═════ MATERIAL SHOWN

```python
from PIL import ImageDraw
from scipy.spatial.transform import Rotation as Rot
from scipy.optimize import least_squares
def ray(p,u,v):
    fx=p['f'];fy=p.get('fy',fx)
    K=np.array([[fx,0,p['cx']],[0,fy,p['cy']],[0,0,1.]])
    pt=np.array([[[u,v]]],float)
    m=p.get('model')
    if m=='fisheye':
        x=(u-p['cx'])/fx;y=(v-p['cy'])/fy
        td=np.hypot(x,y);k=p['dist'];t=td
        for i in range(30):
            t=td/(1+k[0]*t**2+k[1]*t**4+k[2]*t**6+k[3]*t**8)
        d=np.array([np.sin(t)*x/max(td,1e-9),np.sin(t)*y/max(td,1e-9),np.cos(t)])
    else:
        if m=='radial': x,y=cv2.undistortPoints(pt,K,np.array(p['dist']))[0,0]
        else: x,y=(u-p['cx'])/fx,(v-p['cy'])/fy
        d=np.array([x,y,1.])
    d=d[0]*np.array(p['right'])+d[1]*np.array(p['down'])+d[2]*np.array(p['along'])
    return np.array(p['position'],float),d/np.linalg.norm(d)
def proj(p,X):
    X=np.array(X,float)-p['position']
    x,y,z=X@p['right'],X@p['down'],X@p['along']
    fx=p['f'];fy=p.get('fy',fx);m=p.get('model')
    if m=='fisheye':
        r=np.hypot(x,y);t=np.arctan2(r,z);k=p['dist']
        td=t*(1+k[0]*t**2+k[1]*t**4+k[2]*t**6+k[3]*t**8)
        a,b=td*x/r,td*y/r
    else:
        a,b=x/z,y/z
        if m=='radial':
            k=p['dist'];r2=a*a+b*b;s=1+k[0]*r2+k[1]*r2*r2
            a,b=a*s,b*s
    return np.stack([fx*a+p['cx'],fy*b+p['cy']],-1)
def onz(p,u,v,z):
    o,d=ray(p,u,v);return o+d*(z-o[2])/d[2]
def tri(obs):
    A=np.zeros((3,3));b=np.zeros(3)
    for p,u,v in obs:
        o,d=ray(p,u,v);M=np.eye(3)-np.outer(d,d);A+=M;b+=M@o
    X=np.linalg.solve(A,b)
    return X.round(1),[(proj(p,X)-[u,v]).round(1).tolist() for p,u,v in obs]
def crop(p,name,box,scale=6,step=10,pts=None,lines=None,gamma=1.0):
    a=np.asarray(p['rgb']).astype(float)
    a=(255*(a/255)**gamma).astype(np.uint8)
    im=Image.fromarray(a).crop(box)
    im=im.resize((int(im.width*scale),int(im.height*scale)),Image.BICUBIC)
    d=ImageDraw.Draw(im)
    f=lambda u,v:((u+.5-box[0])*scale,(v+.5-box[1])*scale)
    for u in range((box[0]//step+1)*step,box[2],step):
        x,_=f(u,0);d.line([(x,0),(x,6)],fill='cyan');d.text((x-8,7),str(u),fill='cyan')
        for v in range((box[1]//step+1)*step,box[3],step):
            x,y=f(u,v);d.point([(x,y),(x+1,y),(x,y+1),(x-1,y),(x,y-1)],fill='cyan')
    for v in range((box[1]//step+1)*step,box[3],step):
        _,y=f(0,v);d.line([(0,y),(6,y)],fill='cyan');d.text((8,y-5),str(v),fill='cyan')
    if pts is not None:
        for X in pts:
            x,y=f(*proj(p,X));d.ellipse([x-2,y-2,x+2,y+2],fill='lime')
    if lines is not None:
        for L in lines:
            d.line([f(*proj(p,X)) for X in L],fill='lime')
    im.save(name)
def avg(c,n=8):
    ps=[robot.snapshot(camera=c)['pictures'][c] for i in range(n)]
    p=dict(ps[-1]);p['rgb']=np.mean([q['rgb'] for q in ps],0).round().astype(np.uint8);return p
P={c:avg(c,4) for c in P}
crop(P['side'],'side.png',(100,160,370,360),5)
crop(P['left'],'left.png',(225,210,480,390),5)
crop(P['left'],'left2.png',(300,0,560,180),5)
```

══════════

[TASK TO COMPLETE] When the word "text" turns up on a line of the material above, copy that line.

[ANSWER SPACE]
        x,_=f(u,0);d.line([(x,0),(x,6)],fill='cyan');d.text((x-8,7),str(u),fill='cyan')
        _,y=f(0,v);d.line([(0,y),(6,y)],fill='cyan');d.text((8,y-5),str(v),fill='cyan')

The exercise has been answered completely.